Potirion Sotiriu (1999)
The idea for the Potirion Sotiriu began as a fragile melody I sung for Victoria, on a foggy hillside in the Czech city of Zlin. I was recording Victoria’s first piano concerto Black Light and we were on our way to a recording session where I related my ecstatic experiences chanting in the Greek Orthodox Church. She asked me to sing one of my favorite melodies and I sang the communion hymn Potirion Sotiriu, “The Cup of Salvation,” which is sung on the feasts of the Theotokos. Victoria was moved by the hymn and thus began her exploration into the mystical world of Byzantine chant.
The work begins with a beautifully voiced statement of the original melody in its entirety and then goes through a fascinating journey and discovery of the various components of the chant. In a loosely constructed set of variations, the work concludes with an exciting coda revealing the innate power of the chant itself. Potirion was eventually transformed by Victoria into the piano concerto “Ancient Keys” which I recorded on my second volume of American Piano Concertos released on the Albany label in 2006.
Simeron Kremate (2019)
Simeron Kremate was written in the fall of 2018/spring of 2019 and is based on the Greek Orthodox crucifixion chant from the Holy Thursday service chanted during Orthodox Holy Week.

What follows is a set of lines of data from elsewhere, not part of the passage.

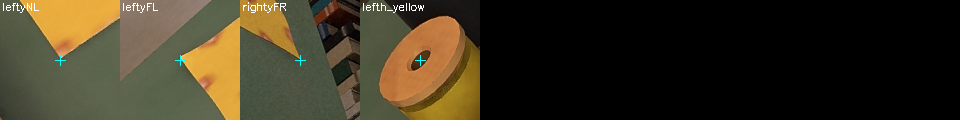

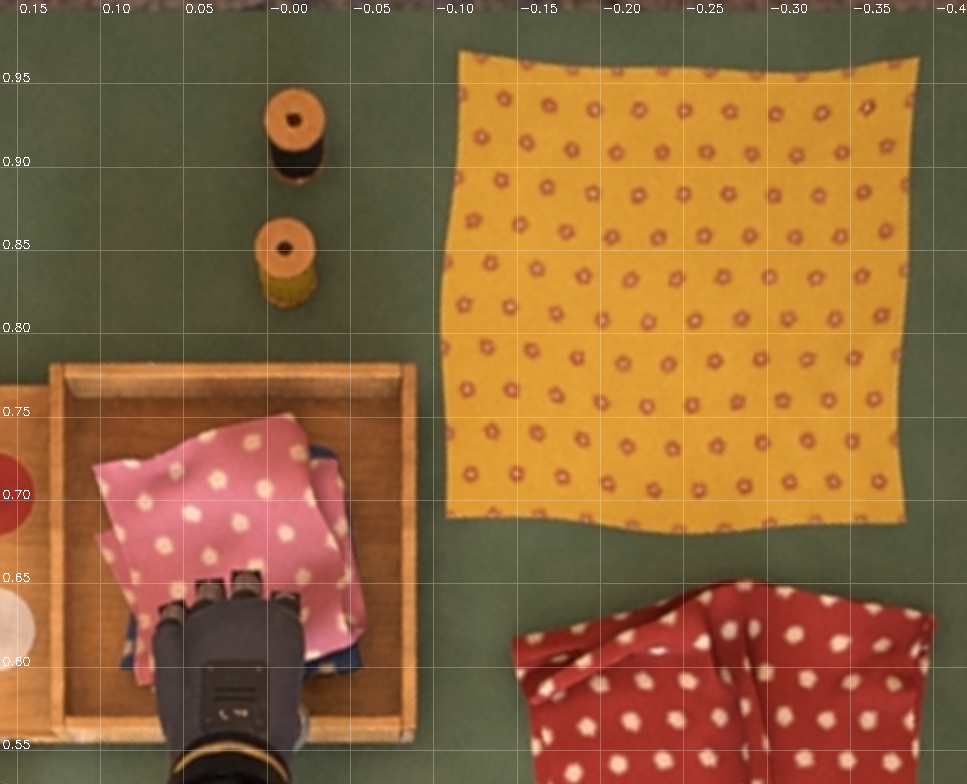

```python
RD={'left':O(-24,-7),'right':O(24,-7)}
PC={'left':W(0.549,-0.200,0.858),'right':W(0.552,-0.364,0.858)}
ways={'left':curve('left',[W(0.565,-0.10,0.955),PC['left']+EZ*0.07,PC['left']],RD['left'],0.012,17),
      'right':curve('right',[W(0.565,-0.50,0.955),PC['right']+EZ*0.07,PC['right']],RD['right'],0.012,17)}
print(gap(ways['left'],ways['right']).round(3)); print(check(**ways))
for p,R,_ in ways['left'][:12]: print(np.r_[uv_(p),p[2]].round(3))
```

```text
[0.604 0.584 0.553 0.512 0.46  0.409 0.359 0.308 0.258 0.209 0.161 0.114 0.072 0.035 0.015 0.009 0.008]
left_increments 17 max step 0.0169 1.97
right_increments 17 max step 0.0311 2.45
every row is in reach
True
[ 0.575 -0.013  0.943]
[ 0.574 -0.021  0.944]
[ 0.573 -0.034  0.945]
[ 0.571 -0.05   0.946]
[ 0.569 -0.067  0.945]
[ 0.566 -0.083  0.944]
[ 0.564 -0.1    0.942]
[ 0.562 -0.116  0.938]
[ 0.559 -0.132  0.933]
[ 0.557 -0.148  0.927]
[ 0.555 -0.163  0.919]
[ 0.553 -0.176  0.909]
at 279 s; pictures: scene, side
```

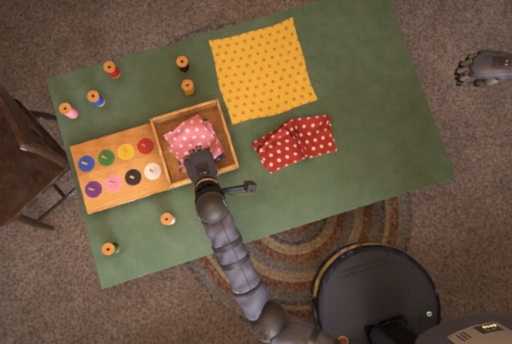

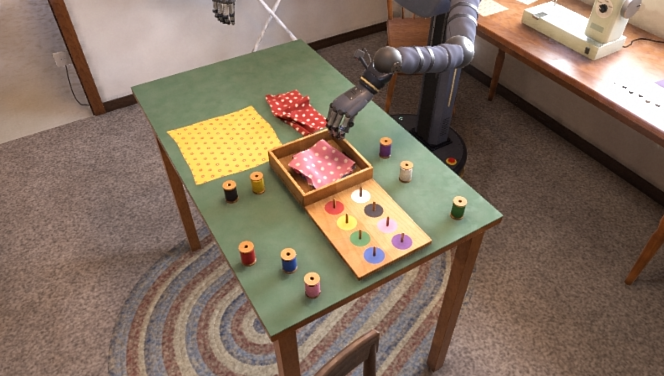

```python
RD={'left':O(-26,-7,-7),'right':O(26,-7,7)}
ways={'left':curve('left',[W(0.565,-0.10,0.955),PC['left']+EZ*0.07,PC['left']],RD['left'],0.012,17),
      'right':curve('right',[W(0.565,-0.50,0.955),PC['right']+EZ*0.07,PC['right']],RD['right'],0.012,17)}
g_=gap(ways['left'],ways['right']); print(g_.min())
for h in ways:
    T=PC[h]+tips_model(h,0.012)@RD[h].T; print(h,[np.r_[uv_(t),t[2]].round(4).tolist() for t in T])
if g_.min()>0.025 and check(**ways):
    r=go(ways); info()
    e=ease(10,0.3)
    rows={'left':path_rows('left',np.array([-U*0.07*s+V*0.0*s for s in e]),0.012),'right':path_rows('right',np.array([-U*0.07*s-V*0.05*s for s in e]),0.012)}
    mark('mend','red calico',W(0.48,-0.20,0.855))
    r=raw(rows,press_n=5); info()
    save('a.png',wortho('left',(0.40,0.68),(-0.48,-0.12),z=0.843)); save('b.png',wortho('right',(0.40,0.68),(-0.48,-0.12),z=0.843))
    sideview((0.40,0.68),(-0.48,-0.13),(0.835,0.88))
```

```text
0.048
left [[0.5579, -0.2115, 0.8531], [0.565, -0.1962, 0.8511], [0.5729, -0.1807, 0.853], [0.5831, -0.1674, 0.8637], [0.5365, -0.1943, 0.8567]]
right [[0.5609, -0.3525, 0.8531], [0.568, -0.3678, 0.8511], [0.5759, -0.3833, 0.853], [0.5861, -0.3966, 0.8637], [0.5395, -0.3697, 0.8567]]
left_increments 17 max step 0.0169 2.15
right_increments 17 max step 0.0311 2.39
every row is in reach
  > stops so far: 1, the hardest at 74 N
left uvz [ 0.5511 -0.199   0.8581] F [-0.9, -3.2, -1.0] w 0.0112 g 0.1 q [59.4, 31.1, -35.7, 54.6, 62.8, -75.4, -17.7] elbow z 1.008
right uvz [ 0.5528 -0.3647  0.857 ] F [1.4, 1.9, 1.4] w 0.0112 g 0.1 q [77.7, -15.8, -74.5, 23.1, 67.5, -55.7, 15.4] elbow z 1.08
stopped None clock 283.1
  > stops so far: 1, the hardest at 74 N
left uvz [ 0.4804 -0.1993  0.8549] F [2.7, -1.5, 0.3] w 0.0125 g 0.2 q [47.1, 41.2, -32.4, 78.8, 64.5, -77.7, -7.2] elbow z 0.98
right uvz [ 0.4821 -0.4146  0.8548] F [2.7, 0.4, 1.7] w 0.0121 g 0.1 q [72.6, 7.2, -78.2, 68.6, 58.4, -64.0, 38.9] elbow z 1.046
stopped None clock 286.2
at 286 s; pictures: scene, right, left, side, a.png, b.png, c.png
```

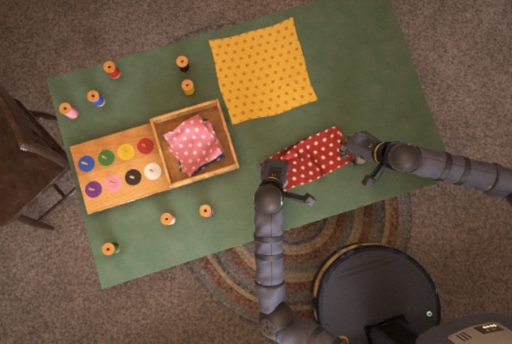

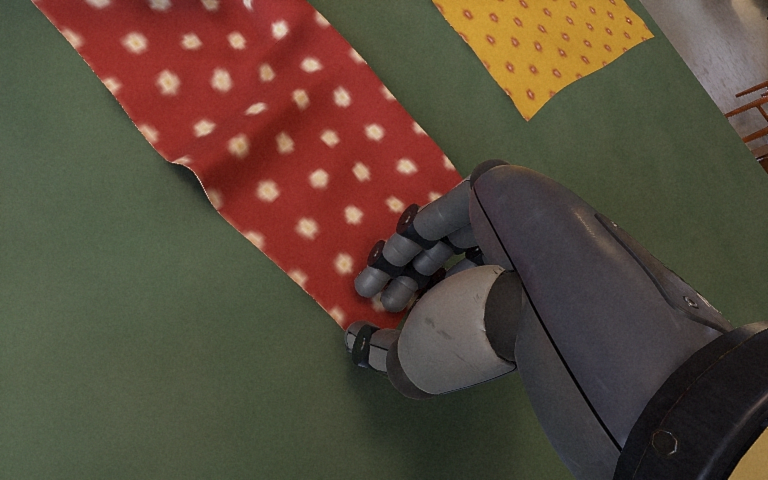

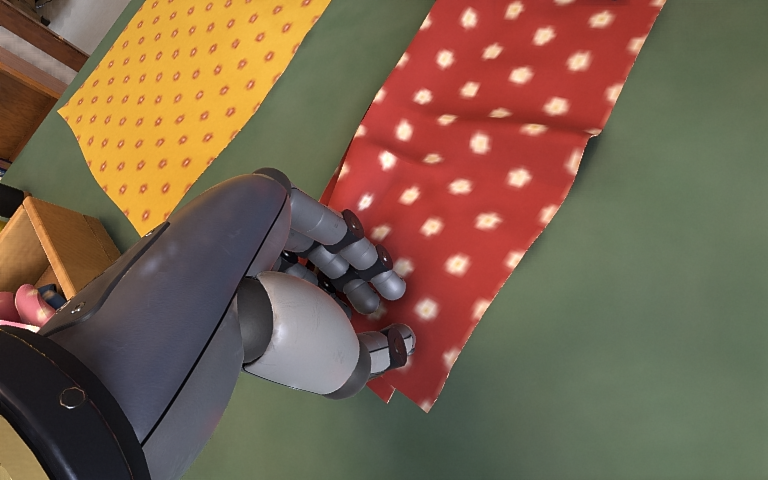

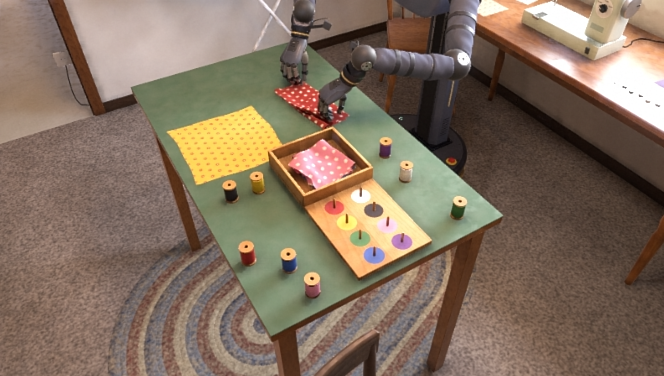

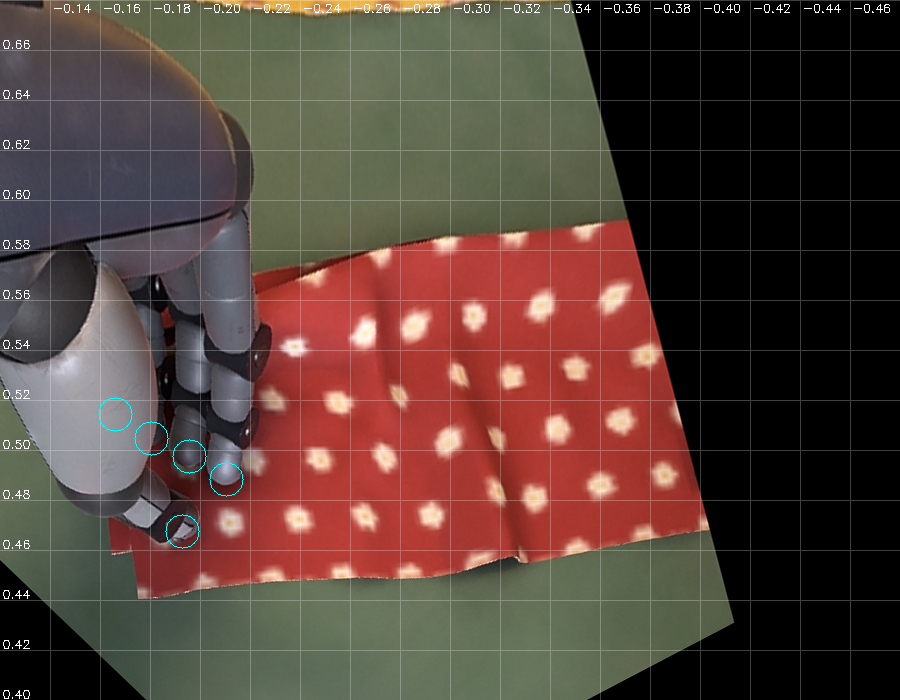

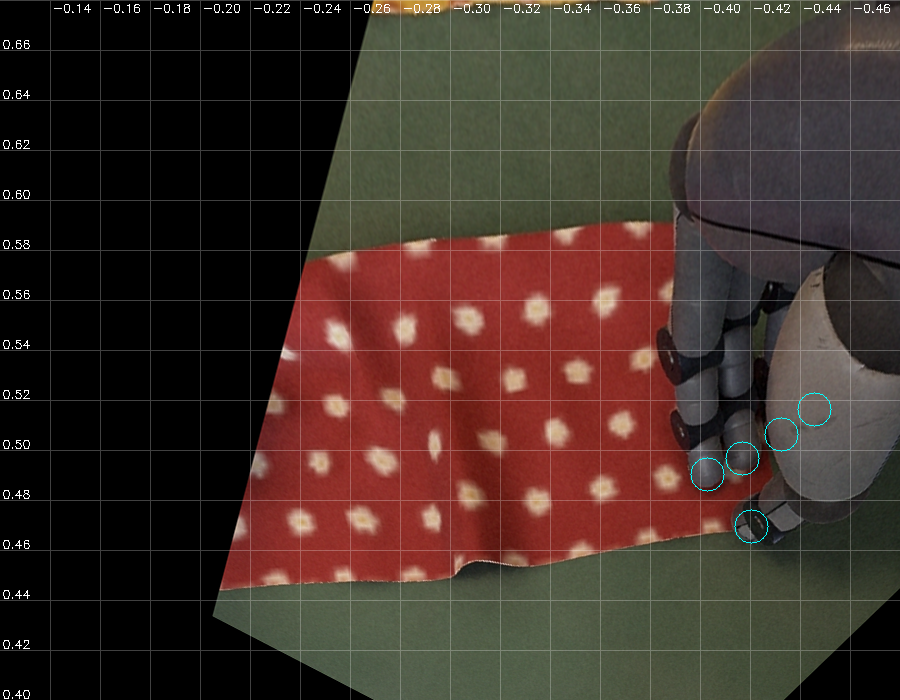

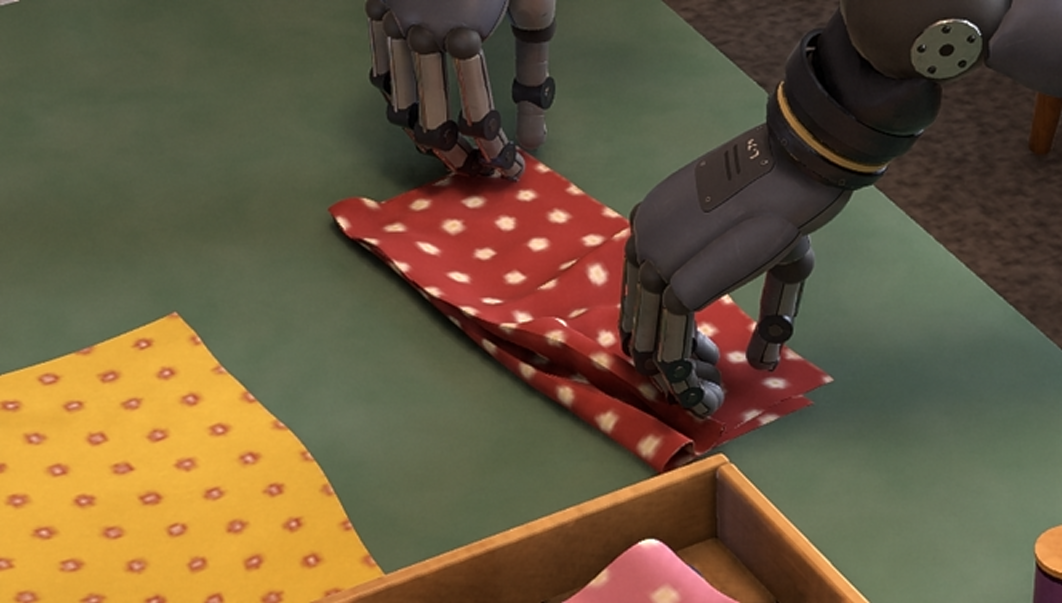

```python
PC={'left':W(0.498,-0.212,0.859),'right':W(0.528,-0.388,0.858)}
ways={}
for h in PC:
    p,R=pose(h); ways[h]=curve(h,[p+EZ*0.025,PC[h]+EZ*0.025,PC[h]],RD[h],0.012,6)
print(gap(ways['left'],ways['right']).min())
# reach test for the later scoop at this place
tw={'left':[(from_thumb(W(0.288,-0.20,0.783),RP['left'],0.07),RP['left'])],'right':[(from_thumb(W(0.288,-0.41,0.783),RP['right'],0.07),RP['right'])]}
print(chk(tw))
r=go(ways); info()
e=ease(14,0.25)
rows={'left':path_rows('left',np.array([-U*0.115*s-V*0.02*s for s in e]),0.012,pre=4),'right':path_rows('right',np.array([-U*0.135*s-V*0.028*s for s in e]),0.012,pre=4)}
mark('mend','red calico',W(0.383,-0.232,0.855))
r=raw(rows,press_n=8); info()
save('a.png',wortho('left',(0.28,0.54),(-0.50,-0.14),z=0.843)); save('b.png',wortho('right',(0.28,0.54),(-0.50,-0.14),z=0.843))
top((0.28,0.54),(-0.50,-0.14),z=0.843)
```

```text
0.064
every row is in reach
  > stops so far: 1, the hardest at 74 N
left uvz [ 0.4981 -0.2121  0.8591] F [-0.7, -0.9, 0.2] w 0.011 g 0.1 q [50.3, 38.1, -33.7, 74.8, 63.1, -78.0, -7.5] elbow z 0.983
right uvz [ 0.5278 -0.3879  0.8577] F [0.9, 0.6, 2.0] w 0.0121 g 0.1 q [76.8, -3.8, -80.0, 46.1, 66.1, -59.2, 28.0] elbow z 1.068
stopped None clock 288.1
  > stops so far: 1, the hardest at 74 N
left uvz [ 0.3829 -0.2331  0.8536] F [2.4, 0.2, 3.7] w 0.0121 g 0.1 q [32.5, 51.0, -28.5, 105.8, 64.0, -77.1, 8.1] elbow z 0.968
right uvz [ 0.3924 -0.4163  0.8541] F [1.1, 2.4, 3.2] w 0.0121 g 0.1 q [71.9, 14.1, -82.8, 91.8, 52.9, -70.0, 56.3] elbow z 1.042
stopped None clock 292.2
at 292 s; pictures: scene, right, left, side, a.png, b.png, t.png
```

Its opening five-note melody in the plagal of the second mode features the augmented seconds that are characteristic of this musically compelling mode. The text “Simeron kremate” opens the hymn emphasizing the liturgical truth that “today” (simeron), we mystically participate in this great act of love from the past thereby making the past eternally present. Victoria also decided to incorporate a Jewish Passover chant “Tal” (dew) whose opening melody bears an uncanny similarity to the opening of the Greek chant. This Jewish prayer for the blessing of dew is sung on the first day of Passover, the date of which the Greek Orthodox always consider for the timing of their own celebration of Pascha, the Greek word for “Passover.” Just as the Jewish community liturgically asks God for the gift of dew, so the Greek Orthodox community contemplates the gift of God in Christ, who today is suspended on a cross. The work opens with the traditional apichima of the plagal of the second mode which aurally establishes the musical atmosphere of the mode. Victoria follows this with a Jewish style cantillation (based on the cantillation of the great cantor Yosele Rosenblatt) which leads to the first statement of the “Simeron” chant. These opening notes are then developed in multiple ways before the intimate entry of the “Tal” melody. The work concludes with a ‘tranquillo’ passage of rare beauty ingeniously combining both themes. The work ends tentatively and unresolved as the opening notes of the chant dissipate into eternity. The work was jointly commissioned by the Hixson-Lied College of Fine and Performing Arts at the University of Nebraska and the Soli Deo Gloria Music Foundation in Chicago.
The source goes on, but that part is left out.